Leadership Tweets by T. V. Rao
I am putting together my tweets on Leadership.
•Leadership is
contextual
•Successful leadership
always emerged in response to situations. Either successful leaders thought
ahead, communicated ahead their views opinions, ideology etc, acted ahead of others.
•The most critical quality of leadership is thus initiative
in thinking, communicating and acting and or combination of all the three.
•The success depending however on how it clicks. Some or
lucky in terms of the context that it cliques and they become acknowledged
leaders.

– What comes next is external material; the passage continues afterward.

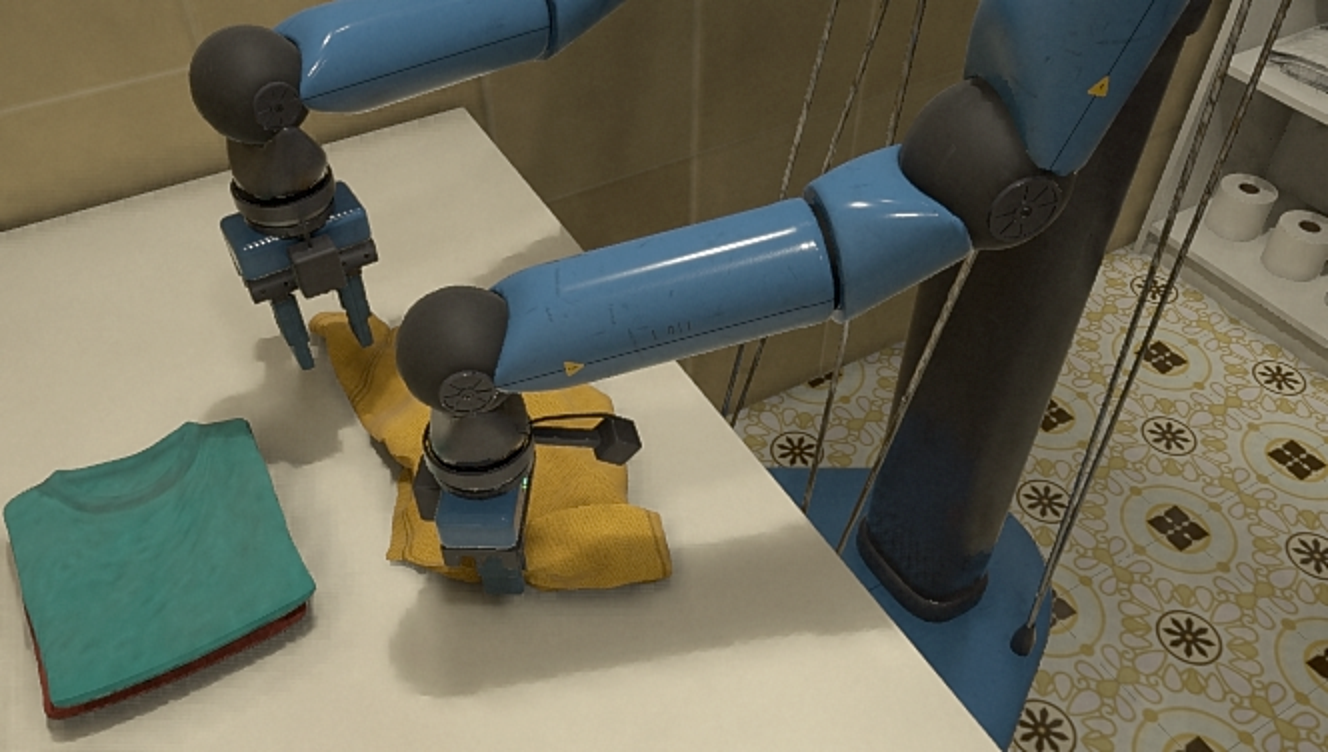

It does not mean other times they are not.
•The context of leadership is the country where you live, the
global context, context of the place where you work (the organization),
the local and outside conditions
prevailing at the time you lead, your department etc. (CEO, culture, your immediate boss, business
situation, local issues – by city, state etc. ), attitudes prevailing to people
of your age group, gender and other background factors and so on . There are
innumerable contexts that determine your acknowledged success
•Normal Probability
may cripple Leadership Talent
•Acknowledged success defines your leadership impact it may
not define your leadership quality or competence.

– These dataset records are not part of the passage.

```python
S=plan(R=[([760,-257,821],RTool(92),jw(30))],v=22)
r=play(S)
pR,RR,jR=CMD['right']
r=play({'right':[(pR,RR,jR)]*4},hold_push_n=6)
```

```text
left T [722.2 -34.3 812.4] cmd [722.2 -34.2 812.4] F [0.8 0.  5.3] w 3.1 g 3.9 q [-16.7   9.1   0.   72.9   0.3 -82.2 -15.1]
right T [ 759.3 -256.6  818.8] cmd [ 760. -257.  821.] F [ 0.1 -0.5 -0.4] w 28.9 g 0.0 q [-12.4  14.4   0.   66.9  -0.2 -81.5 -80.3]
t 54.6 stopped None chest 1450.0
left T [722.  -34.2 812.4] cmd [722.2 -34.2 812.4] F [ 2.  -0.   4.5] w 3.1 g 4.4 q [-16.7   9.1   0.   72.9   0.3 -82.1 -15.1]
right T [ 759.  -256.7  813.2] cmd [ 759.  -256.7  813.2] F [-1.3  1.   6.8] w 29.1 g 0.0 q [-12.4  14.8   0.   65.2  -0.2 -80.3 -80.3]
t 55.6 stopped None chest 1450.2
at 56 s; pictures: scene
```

Most organizations need to
create conditions to promote leadership competence and not necessarily merely
acknowledge success.
Some organizations cripple leadership competence through
their performance appraisals systems. Particularly the normal curve. Normal
curve cripples leadership and specially certain types of leadership (by
thought, word or deed)
•Western Theories and Theorists are
not always
•Competency Models need
to be constantly reviewed and revised for contextual relevance of
Leadership lessons
•Leadership lessons from past are building blocks
•There is a lot one
can learn from leadership lessons from the past.
•Our own Vedic
literature and epics like Ramayana and Mahabharata have given us many
leadership lessons
•Great leaders and
Management Gurus including kings and their ministers and wise people have given
us a lot of wisdom (Lord Buddha, King Ashoka, Chanakya, Tenali Rama, Srikrishna Devaraya and many)
•Recent times
Management thinkers and philosophers, CEOs etc. like Peter Drucker, Noel Tichy,
Ram Charan, Jack Welch, Lee Iacocca, C K Prahalad, Govindarajan etc. have given
us a lot of wisdom
•All wisdom of the
past is relevant but has limitations.